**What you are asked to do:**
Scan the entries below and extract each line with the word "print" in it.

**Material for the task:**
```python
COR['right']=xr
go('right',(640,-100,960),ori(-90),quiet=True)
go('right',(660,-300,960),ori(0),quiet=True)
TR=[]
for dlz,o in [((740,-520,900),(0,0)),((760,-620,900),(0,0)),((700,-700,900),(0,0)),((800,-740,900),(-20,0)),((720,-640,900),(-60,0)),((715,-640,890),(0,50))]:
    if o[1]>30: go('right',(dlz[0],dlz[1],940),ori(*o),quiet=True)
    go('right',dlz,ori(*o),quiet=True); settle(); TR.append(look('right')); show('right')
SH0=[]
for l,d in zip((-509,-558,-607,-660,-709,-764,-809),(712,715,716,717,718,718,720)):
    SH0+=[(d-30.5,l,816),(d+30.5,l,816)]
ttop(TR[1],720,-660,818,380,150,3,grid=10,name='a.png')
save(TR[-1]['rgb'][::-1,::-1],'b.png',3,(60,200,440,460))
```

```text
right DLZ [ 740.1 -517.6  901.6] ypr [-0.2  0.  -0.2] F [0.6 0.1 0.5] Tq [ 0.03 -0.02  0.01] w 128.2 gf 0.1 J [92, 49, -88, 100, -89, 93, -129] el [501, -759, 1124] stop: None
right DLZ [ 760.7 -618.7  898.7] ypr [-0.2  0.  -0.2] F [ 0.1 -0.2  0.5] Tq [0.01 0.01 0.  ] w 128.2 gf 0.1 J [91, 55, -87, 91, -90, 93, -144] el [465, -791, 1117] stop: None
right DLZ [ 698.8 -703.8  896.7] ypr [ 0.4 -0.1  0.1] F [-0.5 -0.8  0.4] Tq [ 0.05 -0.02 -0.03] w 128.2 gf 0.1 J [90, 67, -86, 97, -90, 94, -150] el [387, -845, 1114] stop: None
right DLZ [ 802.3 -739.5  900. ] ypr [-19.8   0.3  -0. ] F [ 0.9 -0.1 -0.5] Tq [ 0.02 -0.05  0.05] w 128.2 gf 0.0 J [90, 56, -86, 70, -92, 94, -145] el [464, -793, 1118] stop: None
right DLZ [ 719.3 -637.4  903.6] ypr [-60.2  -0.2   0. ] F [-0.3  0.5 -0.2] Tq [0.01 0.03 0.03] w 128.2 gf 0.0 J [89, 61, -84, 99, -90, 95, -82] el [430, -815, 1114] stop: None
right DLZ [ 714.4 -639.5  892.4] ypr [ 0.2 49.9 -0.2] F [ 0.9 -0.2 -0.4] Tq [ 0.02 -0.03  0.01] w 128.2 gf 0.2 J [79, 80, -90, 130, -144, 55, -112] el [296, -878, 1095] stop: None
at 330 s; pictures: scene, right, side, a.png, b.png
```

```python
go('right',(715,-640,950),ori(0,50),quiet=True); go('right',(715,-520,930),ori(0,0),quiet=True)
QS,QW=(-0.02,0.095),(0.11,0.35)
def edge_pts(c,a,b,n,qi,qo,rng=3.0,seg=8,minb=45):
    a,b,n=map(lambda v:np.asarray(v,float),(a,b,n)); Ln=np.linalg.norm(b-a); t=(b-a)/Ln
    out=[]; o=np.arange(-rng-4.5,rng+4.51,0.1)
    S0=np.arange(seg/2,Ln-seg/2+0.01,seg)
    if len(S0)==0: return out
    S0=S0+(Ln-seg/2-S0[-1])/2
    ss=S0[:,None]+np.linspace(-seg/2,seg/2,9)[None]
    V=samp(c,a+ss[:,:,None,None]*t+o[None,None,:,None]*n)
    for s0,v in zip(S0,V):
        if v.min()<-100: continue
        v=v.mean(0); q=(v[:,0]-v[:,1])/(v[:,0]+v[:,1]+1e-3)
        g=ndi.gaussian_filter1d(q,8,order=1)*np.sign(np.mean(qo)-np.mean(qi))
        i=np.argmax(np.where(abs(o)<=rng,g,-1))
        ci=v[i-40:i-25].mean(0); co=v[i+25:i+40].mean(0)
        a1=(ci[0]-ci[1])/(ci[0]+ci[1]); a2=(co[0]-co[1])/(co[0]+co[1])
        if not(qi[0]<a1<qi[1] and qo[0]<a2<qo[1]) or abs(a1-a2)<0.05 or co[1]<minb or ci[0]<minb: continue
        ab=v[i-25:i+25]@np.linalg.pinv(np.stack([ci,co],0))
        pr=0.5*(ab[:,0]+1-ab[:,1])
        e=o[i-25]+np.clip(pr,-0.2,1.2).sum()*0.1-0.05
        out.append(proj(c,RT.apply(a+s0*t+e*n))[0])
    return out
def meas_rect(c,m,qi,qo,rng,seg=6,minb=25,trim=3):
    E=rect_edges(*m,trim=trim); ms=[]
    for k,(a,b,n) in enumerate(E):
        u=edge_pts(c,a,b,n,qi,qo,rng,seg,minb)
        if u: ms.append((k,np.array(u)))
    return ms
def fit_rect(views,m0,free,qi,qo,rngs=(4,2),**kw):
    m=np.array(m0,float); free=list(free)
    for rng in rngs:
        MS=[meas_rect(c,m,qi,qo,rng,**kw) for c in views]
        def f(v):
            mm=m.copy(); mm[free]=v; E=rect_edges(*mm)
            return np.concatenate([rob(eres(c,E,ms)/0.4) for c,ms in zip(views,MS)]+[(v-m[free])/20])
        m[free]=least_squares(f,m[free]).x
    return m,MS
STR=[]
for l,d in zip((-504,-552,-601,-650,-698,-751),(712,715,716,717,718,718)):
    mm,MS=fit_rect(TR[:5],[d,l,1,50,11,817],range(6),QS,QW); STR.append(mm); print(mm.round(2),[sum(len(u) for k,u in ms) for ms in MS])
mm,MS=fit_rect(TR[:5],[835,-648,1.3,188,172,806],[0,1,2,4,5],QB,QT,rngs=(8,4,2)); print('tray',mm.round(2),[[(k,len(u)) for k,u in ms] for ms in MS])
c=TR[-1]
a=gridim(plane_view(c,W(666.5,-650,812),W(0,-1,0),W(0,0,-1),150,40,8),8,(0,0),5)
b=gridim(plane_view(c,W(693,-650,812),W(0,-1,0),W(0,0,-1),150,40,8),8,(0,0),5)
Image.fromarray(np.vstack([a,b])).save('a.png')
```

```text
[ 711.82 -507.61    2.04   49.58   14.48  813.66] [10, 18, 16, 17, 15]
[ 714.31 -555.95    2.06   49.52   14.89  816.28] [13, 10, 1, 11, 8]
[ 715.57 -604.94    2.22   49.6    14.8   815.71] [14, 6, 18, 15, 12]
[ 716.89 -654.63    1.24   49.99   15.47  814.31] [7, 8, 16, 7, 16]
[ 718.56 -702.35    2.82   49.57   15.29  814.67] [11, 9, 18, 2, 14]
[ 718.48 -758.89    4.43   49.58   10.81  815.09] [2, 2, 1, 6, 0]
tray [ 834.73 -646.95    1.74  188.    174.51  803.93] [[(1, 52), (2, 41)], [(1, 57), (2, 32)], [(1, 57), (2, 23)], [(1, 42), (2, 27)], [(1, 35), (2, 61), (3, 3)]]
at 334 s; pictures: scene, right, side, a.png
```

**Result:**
    mm,MS=fit_rect(TR[:5],[d,l,1,50,11,817],range(6),QS,QW); STR.append(mm); print(mm.round(2),[sum(len(u) for k,u in ms) for ms in MS])
mm,MS=fit_rect(TR[:5],[835,-648,1.3,188,172,806],[0,1,2,4,5],QB,QT,rngs=(8,4,2)); print('tray',mm.round(2),[[(k,len(u)) for k,u in ms] for ms in MS])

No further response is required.